Esse rasante do bem-te-vi foi a confirmação de que eu estava protegida e conectada, e impulsionou meus passos até eu chegar a uma área super rochosa da praia, agora sim na base do Morro do Farol.



Ali, entre as pedras, tirei novamente o maracá da mochila, mas guardei os fones, para cantar livremente e ouvir bem minha própria voz.


Enquanto eu cantava, dedicava o toque das sementes aos povos Guarani que viveram livremente por milhares de anos nas praias do Brasil e, hoje, vivem isolados em pequenas aldeias, com acesso restrito a toda abundância que a natureza sempre ofereceu. Quem caminha por Torres hoje, em 2026, vai entender bem do que eu estou falando: a cidade virou uma floresta, mas de concreto.


A tarde foi se despedindo à beira-mar enquanto eu cantava para Iemanjá e entoava pontos da cabocla Janaina, saudando a Mãe das Águas Salgadas. Foi justamente nesse ponto que desbloqueei uma nova habilidade: tocar três tempos com o maracá e cantar ao mesmo tempo! Pois é, o ritmo é um enigma que venho desvendando ao longo da vida. Mas, a partir de agora, posso dizer com muita alegria que, quando toco em três tempos e canto, foi Iemanjá quem me ensinou.


Na hora do pôr do sol, gratidão infinita permeava todo meu ser. Finalizei a cantoria e iniciei um rezo de agradecimento em voz alta, agradecendo à ancestralidade.

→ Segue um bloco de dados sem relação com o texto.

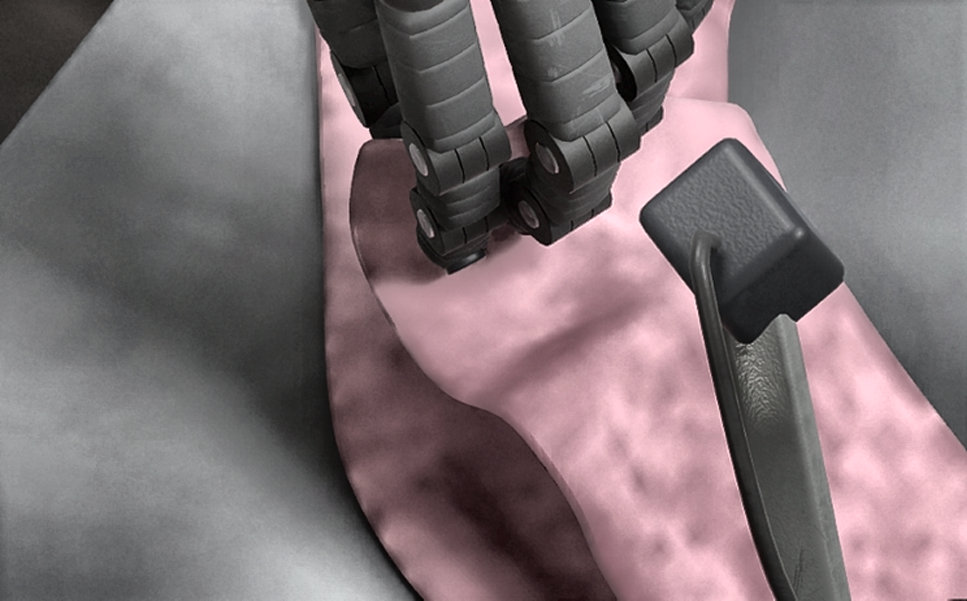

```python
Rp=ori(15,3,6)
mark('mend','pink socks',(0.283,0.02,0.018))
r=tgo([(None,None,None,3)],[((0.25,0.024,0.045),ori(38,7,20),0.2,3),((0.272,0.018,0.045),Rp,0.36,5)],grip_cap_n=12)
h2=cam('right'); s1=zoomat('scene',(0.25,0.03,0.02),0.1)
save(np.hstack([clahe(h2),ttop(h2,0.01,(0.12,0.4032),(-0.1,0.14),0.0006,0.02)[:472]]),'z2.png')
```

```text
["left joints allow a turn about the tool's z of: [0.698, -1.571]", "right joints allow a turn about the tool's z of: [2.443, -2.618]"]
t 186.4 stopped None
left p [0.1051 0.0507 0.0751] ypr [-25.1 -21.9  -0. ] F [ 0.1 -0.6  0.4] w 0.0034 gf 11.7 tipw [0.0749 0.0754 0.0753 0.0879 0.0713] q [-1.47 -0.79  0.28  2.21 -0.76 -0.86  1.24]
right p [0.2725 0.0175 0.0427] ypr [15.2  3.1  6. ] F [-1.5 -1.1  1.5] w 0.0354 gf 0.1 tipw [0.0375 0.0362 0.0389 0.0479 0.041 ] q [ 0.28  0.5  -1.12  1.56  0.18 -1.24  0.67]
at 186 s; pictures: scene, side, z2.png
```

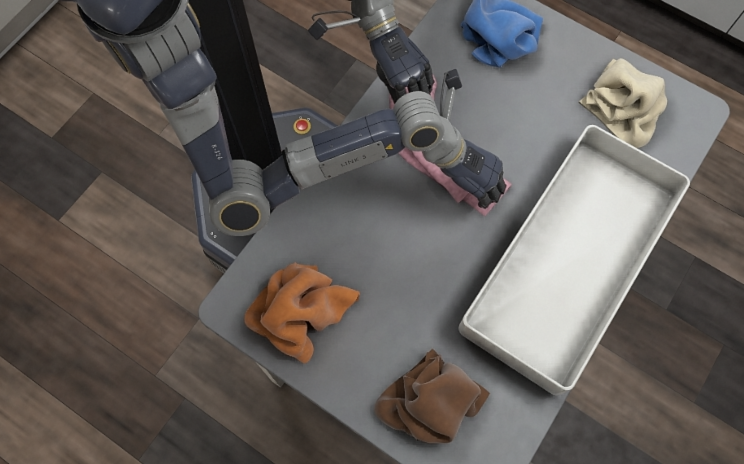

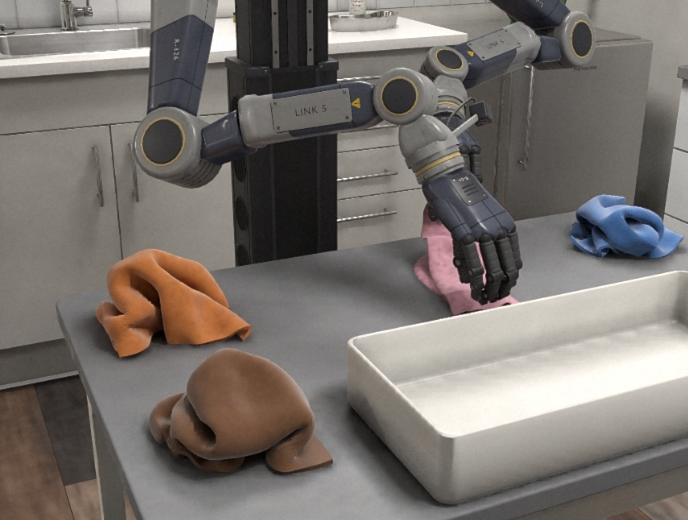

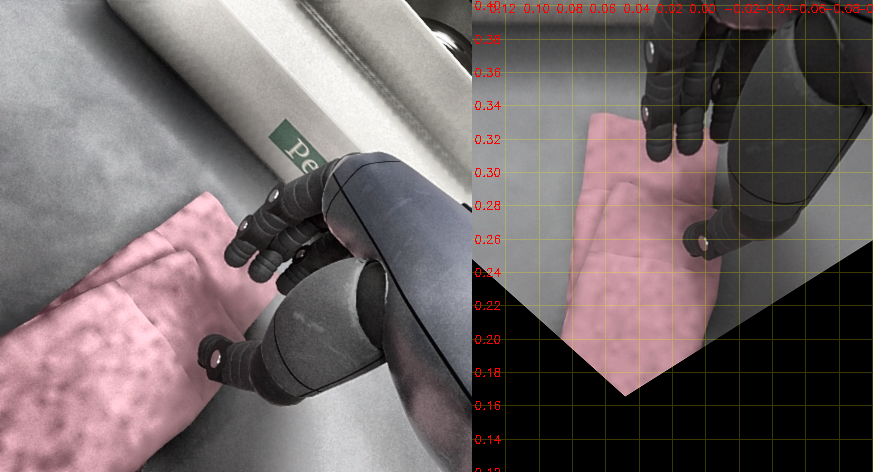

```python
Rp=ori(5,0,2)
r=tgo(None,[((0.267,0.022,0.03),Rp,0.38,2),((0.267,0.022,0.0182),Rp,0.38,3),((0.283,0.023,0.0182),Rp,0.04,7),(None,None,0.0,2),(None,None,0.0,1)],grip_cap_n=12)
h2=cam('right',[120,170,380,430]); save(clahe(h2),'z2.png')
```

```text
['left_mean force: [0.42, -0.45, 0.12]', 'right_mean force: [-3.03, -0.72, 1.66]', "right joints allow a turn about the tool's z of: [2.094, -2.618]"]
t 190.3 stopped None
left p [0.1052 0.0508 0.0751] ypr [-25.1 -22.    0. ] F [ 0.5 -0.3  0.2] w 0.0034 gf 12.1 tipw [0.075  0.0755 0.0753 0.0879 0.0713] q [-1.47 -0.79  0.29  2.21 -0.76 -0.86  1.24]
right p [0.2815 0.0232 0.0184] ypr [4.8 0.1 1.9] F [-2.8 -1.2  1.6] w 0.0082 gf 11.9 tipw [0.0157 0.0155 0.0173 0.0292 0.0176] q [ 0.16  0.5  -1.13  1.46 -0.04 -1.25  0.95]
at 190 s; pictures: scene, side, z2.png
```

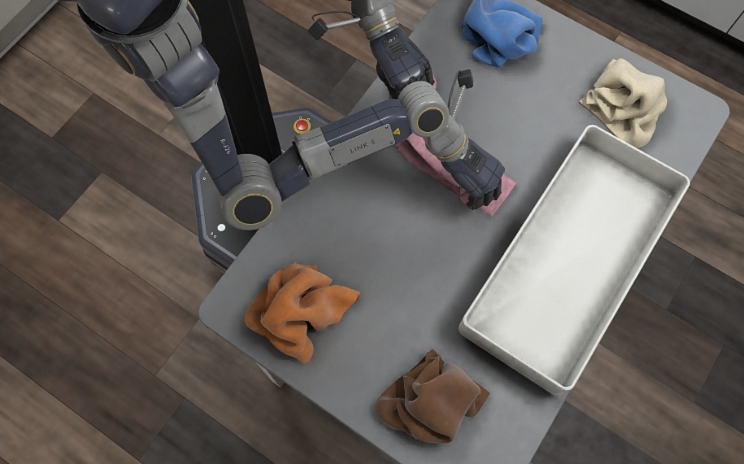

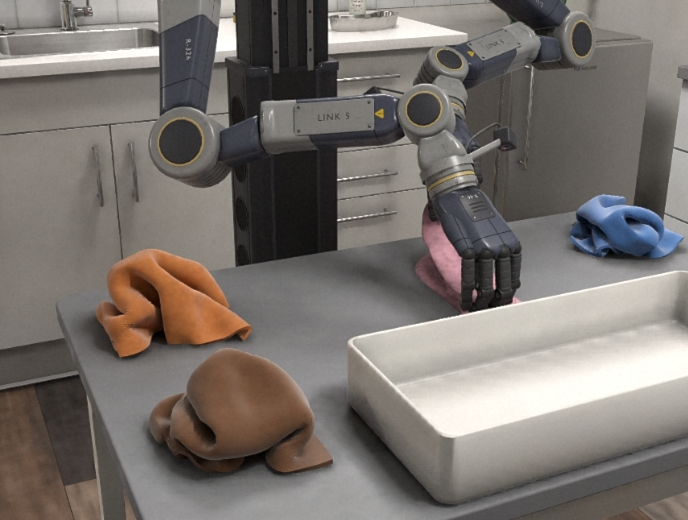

Estar ali no pé do morro me fez refletir sobre todas as histórias que os povos antigos tinham contado sobre o surgimento daquele morro e de todas aquelas rochas que estavam ao meu redor. O que teriam dito, ao redor da fogueira e sob as estrelas, sobre o surgimento do mar e da areia? Que histórias teriam contado os velhos aos seus filhos e netos, sobre o surgimento do mundo e do universo? Que histórias haveriam de saber sobre os peixes no fundo do mar e as gigantes baleias que cruzam nosso litoral? Quanta sabedoria aquelas pedras, nossas avós, teriam guardado em silêncio durante milhares de anos?


Na minha completa ignorância dessas histórias fantásticas, mas no meu completo respeito a essa antiga tradição, agradeci a cada pedra daquela praia.

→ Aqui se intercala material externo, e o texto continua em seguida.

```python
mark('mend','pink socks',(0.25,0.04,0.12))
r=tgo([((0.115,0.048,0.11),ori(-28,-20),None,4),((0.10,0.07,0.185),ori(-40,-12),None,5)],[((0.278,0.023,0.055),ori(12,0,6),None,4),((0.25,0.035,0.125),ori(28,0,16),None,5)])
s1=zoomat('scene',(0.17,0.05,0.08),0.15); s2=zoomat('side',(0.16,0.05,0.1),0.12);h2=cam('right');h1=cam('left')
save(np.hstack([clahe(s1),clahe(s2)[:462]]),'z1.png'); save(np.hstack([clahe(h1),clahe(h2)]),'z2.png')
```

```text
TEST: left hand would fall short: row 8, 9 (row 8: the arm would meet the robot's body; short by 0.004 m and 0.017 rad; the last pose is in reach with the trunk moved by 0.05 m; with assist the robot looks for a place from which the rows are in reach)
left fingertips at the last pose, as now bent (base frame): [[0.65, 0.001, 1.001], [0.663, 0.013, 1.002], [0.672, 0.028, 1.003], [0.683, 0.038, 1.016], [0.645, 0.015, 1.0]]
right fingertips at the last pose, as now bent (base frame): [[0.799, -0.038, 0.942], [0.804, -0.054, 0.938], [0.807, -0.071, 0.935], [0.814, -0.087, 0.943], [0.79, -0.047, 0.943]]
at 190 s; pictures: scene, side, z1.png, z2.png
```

“Aguyjevete Nhanderu!”, eu dizia, e sentia os espíritos dos povos nativos dançando na beira da praia, como se nunca tivessem deixado aquele lugar. Agradecia a esses espíritos com o coração aberto, e pelo meu corpo percorriam arrepios energizantes. Me sentia em perfeita comunicação com o astral. Mesmo que nada se pudesse ver com os olhos, no sentimento eu tinha a clareza de que eles agradeciam por ser lembrados e celebrados.


Ao completar minha oração ao mar e às rochas, agradeci às ondas suaves, ao céu e às nuvens. Agradeci pelos pássaros, desde o beija-flor que havia me cumprimentado de manhã, até o bem-te-vi que acabava de cruzar meu caminho; às garças, que em sua solitude buscam alimento no mar, e ao quero-quero, que com seu canto me traz a sensação de estar em casa.


Senti naquele fim de tarde ao pé do morro que uma reunião aconteceu ali. Não sei quem eram as entidades presentes, mas sei que foi uma grande festa.


Fui embora com um sentimento de completa paz, rindo sozinha, sorrindo à toa.


Voltei caminhando pela praia, me despedindo aos poucos, sabendo que no dia seguinte eu estaria de volta para mais uma celebração da vida.